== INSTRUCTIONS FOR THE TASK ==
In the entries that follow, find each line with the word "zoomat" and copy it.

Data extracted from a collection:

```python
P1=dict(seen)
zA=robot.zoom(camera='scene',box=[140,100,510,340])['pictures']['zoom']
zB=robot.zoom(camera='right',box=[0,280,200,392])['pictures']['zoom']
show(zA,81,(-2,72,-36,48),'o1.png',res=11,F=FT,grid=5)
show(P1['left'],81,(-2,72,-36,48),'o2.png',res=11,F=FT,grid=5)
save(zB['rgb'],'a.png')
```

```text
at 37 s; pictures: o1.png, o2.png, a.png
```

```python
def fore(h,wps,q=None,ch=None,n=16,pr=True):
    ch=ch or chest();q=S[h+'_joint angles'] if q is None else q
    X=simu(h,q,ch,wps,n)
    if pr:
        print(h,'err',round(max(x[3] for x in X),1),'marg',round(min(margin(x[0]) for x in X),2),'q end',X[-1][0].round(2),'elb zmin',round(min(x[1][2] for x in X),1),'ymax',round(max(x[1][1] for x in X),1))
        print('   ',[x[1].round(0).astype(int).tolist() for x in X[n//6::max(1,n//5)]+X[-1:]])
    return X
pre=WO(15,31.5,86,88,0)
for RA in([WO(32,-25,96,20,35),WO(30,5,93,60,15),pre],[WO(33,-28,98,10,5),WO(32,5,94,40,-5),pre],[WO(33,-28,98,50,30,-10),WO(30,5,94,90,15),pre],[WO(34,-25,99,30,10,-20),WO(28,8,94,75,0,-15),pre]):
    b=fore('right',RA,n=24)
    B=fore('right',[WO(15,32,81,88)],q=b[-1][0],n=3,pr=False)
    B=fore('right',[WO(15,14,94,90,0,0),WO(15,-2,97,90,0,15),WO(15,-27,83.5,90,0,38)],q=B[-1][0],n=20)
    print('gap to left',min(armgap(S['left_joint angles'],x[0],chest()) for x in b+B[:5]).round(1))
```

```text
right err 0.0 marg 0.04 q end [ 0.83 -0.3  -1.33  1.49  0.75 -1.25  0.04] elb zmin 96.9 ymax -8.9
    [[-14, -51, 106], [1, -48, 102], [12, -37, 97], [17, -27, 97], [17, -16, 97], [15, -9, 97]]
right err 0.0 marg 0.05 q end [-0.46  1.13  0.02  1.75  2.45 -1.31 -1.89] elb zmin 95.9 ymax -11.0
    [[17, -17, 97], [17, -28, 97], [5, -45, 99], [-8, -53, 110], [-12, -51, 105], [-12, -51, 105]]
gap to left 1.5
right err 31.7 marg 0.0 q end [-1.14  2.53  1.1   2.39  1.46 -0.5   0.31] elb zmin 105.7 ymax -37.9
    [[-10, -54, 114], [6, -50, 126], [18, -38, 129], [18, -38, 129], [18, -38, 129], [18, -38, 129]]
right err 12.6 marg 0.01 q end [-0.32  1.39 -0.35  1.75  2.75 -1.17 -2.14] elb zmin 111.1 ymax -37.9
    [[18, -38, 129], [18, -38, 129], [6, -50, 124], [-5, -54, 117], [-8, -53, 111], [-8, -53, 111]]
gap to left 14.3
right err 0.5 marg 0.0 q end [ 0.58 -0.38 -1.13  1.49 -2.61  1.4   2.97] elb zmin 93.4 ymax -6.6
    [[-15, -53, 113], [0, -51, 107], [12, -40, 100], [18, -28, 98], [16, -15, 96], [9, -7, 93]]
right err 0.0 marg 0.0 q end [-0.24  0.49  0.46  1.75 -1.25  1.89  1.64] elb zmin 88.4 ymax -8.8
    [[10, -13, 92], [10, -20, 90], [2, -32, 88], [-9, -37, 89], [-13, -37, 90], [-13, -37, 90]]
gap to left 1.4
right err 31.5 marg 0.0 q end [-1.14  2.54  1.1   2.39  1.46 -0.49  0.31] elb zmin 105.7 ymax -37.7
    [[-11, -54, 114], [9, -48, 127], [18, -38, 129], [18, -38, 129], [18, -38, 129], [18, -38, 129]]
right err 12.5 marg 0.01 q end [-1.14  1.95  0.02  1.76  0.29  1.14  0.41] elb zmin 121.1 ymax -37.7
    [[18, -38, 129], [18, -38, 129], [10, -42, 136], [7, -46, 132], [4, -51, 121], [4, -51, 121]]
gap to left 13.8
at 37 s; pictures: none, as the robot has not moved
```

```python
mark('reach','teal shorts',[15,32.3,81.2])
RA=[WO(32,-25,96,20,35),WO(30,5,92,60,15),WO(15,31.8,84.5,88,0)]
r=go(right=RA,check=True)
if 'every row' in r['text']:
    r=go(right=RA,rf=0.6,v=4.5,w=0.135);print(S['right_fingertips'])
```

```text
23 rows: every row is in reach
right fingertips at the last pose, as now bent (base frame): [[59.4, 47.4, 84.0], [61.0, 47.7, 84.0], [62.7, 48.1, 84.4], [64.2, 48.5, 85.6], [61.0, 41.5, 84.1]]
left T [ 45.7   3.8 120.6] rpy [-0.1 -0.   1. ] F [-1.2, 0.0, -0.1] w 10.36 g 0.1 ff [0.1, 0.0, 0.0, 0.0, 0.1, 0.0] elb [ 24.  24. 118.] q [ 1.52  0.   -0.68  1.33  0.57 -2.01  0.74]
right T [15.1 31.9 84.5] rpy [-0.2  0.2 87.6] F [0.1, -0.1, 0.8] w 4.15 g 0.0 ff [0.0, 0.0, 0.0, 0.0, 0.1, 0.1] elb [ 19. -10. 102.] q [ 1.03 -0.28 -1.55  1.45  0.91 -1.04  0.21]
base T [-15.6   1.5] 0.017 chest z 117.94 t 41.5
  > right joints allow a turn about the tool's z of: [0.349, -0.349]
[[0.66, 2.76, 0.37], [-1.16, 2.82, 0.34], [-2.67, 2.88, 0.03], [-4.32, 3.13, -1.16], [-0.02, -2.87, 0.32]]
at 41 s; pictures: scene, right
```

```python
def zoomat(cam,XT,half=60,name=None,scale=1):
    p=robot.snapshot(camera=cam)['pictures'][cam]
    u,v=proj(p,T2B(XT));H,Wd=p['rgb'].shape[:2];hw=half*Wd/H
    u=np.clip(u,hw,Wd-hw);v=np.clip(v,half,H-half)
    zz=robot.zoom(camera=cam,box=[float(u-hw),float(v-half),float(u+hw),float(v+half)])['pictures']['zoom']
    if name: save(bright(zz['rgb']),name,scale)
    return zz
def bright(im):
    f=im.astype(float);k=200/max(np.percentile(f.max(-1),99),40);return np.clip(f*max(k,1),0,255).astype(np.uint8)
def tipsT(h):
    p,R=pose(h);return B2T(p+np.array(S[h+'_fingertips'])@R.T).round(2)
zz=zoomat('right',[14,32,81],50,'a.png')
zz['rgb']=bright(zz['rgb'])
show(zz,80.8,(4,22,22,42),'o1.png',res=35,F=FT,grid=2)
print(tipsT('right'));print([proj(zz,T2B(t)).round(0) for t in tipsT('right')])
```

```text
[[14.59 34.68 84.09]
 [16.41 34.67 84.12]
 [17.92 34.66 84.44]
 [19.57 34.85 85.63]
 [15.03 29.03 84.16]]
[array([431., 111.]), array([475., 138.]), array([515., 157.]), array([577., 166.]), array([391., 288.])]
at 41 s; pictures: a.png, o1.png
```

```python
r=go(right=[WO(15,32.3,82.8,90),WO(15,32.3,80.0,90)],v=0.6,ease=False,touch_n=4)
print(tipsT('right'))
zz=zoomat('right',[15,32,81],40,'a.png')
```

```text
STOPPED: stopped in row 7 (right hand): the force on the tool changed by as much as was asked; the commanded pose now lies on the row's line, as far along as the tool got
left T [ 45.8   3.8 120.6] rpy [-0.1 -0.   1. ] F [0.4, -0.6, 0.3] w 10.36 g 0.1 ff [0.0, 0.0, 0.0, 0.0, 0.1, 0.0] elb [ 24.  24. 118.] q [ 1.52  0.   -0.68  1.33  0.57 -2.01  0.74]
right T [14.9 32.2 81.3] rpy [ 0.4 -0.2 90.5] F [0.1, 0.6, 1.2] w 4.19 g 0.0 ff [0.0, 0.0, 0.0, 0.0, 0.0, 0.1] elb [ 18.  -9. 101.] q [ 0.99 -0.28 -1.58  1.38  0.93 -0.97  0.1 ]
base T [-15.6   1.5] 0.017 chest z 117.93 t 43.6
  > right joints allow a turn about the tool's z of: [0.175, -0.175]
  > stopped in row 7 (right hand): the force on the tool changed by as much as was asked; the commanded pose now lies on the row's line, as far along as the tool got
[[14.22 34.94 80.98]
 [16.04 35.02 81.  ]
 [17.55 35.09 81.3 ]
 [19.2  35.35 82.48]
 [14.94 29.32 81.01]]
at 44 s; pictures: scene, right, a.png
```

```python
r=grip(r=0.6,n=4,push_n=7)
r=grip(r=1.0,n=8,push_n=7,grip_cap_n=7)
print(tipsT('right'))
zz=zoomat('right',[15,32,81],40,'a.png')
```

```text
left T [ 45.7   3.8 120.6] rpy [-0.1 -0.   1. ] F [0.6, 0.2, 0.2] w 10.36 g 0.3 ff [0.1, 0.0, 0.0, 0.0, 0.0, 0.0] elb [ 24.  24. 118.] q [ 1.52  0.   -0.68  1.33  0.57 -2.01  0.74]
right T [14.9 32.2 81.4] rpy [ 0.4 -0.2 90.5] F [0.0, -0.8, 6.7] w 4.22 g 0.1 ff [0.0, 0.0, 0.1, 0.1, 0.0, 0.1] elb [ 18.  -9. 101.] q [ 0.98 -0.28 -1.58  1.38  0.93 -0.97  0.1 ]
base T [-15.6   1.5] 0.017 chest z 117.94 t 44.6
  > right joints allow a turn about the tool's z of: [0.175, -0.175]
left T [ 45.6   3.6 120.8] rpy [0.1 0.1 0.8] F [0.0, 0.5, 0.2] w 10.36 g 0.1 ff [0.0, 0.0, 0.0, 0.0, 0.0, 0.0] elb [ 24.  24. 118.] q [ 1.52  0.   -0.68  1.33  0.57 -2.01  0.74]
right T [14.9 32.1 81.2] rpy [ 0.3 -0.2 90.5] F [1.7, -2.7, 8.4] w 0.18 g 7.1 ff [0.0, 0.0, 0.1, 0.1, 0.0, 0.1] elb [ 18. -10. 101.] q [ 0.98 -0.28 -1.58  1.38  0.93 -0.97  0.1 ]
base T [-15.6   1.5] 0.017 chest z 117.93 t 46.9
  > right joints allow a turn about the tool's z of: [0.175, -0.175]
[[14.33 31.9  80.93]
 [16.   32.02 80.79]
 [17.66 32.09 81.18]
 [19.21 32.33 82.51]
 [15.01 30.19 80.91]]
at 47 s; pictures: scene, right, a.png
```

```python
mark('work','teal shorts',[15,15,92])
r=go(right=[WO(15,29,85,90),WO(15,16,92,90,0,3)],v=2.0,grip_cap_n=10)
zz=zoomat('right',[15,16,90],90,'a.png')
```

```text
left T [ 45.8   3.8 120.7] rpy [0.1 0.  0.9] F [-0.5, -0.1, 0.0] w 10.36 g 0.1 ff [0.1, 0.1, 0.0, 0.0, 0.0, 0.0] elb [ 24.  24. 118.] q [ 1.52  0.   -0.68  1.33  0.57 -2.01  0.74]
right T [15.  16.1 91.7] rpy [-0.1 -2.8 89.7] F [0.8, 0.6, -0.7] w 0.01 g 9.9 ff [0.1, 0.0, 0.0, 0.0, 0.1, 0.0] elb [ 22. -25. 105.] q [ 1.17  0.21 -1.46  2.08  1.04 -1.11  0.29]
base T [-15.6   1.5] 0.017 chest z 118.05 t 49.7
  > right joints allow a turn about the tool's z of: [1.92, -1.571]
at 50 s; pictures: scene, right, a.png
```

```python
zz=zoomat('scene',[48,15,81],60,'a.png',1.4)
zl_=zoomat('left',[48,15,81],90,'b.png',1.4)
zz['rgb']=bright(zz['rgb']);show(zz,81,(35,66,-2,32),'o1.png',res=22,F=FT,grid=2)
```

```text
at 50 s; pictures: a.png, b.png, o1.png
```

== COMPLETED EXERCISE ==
def zoomat(cam,XT,half=60,name=None,scale=1):
zz=zoomat('right',[14,32,81],50,'a.png')
zz=zoomat('right',[15,32,81],40,'a.png')
zz=zoomat('right',[15,32,81],40,'a.png')
zz=zoomat('right',[15,16,90],90,'a.png')
zz=zoomat('scene',[48,15,81],60,'a.png',1.4)
zl_=zoomat('left',[48,15,81],90,'b.png',1.4)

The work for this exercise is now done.